Both Egypt and Ethiopia value good relations with the European Union and the U.S., if only because the EU and the U.S. provide them both with economic aid. Saber-rattling, much less warfare, would give the EU and U.S. political fits. Water war? Not likely. Hardball water diplomacy? That is already happening. (Austin Bay)
March 20, 2013: The International Criminal Court (ICC) announced that it will not drop the criminal charges against Kenya’s presumed next president, Uhuru Kenyatta. Kenyatta is charged with crimes against humanity, committed in the violent aftermath of the 2007 elections that left 1,200 people dead. Kenyatta allegedly helped plan the clashes and attacks on opposition political supporters.

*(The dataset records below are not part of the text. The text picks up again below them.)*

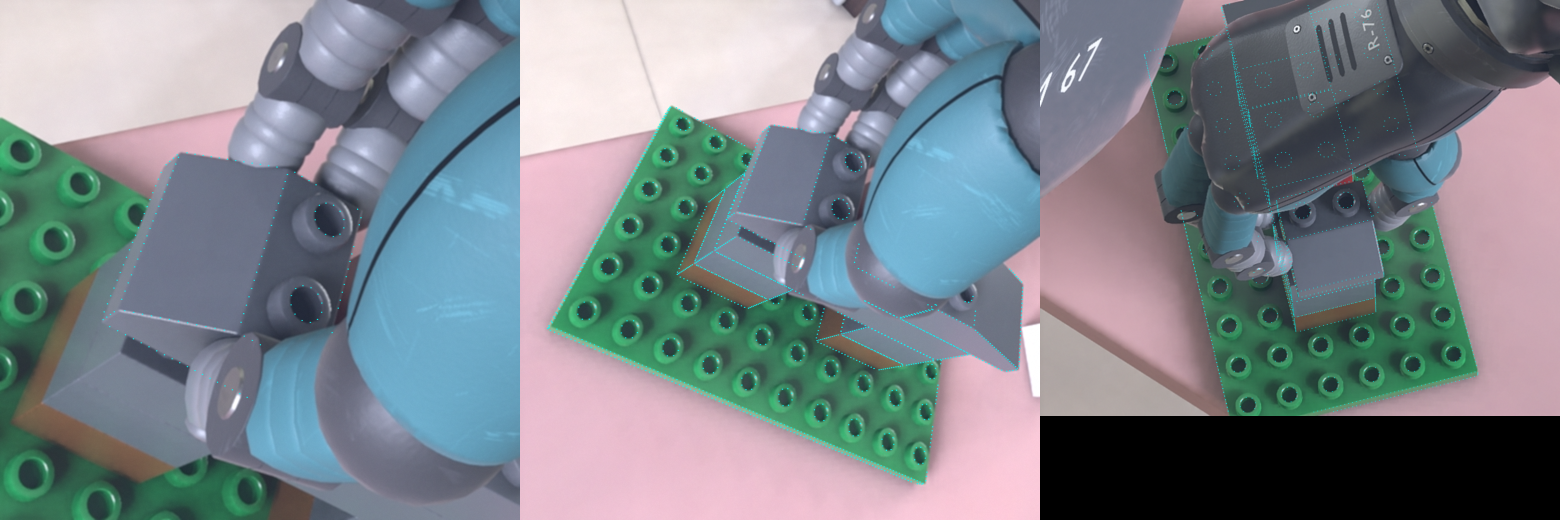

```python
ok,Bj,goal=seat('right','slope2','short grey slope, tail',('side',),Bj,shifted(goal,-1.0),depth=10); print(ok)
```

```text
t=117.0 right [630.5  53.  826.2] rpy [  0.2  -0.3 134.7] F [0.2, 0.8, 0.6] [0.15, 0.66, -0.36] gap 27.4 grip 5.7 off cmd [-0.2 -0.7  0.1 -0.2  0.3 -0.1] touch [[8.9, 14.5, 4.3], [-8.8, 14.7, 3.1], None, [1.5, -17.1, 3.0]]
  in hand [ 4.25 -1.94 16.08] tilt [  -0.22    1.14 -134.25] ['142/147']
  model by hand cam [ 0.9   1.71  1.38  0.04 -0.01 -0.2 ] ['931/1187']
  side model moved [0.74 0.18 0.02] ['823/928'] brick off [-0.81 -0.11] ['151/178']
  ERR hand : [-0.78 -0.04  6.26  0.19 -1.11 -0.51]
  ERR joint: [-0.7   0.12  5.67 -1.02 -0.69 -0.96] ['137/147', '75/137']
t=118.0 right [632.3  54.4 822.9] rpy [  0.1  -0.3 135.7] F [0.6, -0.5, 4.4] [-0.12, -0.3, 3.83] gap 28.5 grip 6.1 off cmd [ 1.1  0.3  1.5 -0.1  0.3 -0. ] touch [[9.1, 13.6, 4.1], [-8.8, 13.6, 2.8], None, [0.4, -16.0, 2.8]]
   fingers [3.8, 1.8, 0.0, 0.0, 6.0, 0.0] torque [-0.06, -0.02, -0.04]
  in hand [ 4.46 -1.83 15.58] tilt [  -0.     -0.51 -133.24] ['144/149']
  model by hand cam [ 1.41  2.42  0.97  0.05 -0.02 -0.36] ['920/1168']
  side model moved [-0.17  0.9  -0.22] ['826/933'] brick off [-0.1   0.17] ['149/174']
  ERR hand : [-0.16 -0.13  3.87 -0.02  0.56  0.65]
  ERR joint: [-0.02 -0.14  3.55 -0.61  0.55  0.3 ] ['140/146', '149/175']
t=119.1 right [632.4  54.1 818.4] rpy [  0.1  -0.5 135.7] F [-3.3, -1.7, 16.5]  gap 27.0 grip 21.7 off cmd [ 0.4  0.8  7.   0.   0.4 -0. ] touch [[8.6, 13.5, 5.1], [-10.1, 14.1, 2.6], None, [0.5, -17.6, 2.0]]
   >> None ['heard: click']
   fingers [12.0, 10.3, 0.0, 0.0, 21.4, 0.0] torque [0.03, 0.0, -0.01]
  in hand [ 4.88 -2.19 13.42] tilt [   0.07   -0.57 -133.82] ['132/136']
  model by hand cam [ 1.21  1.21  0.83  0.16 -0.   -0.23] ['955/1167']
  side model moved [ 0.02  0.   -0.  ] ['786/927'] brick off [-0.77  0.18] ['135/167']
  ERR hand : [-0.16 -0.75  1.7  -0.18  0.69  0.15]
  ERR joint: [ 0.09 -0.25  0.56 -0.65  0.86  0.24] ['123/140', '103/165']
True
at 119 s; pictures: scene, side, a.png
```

March 16, 2013: Kenyan opposition leader Raila Odinga filed a legal challenge contesting the election results. Election officials declared that Uhuru Kenyatta won a very narrow victory. Police in Nairobi used tear gas to disperse a small crowd (100 to 150) of Odinga’s supporters. One person was injured during the demonstration. Odinga’s legal complaint alleged vote fraud, fraudulent voter registration and inaccurate counting. Odinga, however, urged his supporters to continue to avoid post-election violence. So far that is the big story in Kenya. Despite the deep political divisions and accusations of vote fraud, the country has not experienced any significant violent clashes related to the election, and certainly nothing like the violence which followed the 2007 disputed election.
March 14, 2013: A Djibouti’s Constitutional Council denied an opposition party challenge to the country’s February national election results. The council is the highest legal authority in Djibouti. The ruling means that Djiboutian president Ismail Omar Gulleh will continue to control the legislature. Djibouti’s main opposition group, the Union of National Salvation (UNS), claimed the election was rigged. The complaint was dismissed on technical grounds. The council said the UNS petition was not filed on time.